Ленин в то же время понимал, что ему ни в коем случае не следует идти на существенное ухудшение отношений с Троцким. Встретившись со Сталиным по прибытии того в Москву, Ленин внушил ему, как следует себя вести, если он желает остаться в высшей иерархии. По поручению Ленина Свердлов 23 октября телеграфировал наркому о «новой» позиции Сталина, который будто бы стремится теперь к конструктивному сотрудничеству с Троцким: «…Сталин надеется, что ему на работе удастся убедить в правильности его взглядов… Сообщая Вам, Лев Давидович, обо всех этих заявлениях Сталина, я прошу Вас обдумать их и ответить, во-первых, согласны ли Вы объясниться лично со Сталиным, для чего он согласен приехать, а во-вторых, считаете ли Вы возможным на известных конкретных условиях устранить прежние трения и наладить совместную работу, чего так желает Сталин».[604]

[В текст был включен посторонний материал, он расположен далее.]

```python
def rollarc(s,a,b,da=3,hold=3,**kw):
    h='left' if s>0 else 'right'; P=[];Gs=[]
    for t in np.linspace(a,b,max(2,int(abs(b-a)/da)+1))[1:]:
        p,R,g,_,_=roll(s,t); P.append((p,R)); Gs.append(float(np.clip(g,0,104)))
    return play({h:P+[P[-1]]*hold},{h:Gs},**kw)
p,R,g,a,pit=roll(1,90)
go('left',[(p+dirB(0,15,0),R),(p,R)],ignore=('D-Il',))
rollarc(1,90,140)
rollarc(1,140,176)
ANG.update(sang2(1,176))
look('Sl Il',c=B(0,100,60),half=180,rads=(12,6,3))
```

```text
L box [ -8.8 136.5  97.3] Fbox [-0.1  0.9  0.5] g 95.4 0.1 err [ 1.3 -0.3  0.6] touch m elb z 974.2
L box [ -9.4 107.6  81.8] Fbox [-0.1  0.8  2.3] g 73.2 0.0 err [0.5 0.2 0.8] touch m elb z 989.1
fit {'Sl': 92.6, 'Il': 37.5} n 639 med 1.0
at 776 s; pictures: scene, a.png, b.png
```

Как видно из письма, Ленин и Свердлов во что бы то ни стало стремились и «устроить» Сталина, и сохранить добрые отношения с Троцким. Большевистский вождь скрывал от Троцкого доносы Сталина, а от Сталина скрывал возмущенные телеграммы Троцкого. Стремление усмирить одного и умиротворить другого, максимально использовать обоих являлось характерной чертой ленинской линии в отношении широко уже развернувшейся вражды между наркомвоенмором, являвшимся ведущим большевистским политиком, и наркомнацем, стремившимся продемонстрировать свои полководческие таланты, жесткость и связь с низами.
Можно полагать, что какое-то время Сталин действительно стремился наладить с Троцким нормальные отношения и даже искал его покровительства, не оставляя планов переиграть ненавистного ему в глубине души наркома. Свидетельством желания помириться должна была послужить опубликованная вскоре статья Сталина к годовщине Октябрьского переворота, отдававшая должное роли Троцкого в этом перевороте, но в то же время в устах ее автора звучавшая лицемерной лестью.[605]
Перемирие длилось недолго, ибо Троцкий смотрел на Сталина сверху вниз, хотя старался не демонстрировать этого, и продолжал считать его покровителем партизанских методов руководства армией. Сталин также вскоре перешел на конфронтационные позиции. Он принадлежал к числу тех деятелей, которые обладали не только организационными способностями, но и мастерством интригана, что могло приносить плоды лишь в обстановке искусственного разжигания конфликтов.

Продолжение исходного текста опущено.